GAD - General Anxiety Disorder. Sometimes, not every day, I get slight anxiety where I need to just stop for a moment, take a deep breath and keep on going.
It doesn't interfere with my current job. I work in a clinic
Have you dealt with any emergent patients yet? If so, was the GAD still manageable? What kind of standby events are covered in the shifts you would like to work?

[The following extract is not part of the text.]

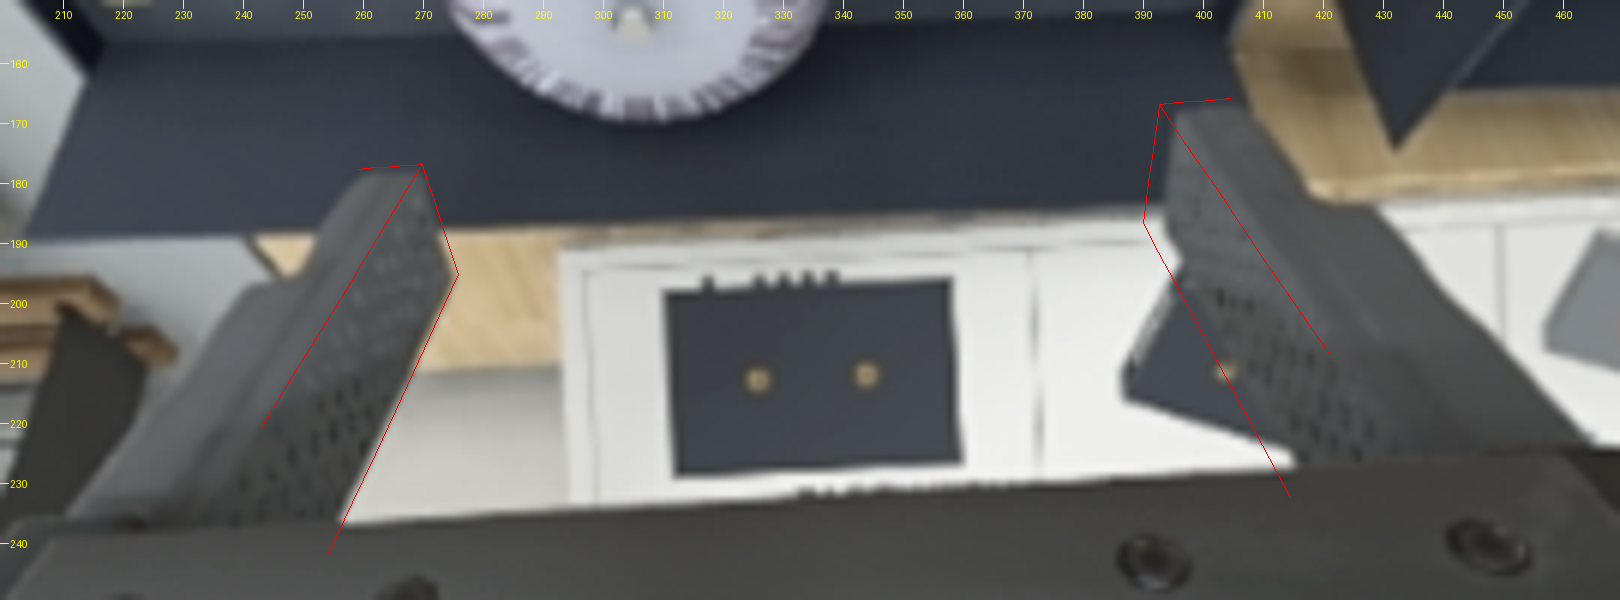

I work standbys pretty often, and they can range from mellow (conventions, big company picnics, etc.) to crazy (large ethnic dances with lots of alcohol, Ironman Triathlons in hot weather, etc.). I've had a number of emergent transports in the busier shifts, and have had to use emergent lifts and carries several times to get my Pt out of a bad situation and closer to our medical treatment area. I've have had a number of Pts who were circling the drain as we treated them and loaded them up for transport, and dealing with their medical issues quickly and effectively was very important.

If you haven't had any emergent Pts yet, you might want to consider some ride-alongs with your local Fire Department or an ambulance service. There's a certain amount of "stress inoculation" that can happen as you deal with more and more emergent Pts, and you may find that after a few such contacts, you are getting better and more comfortable with them. Or you may find that you really don't like such contacts, in which case you may want to stick with the clinical side.

Hope it works out well for you either way.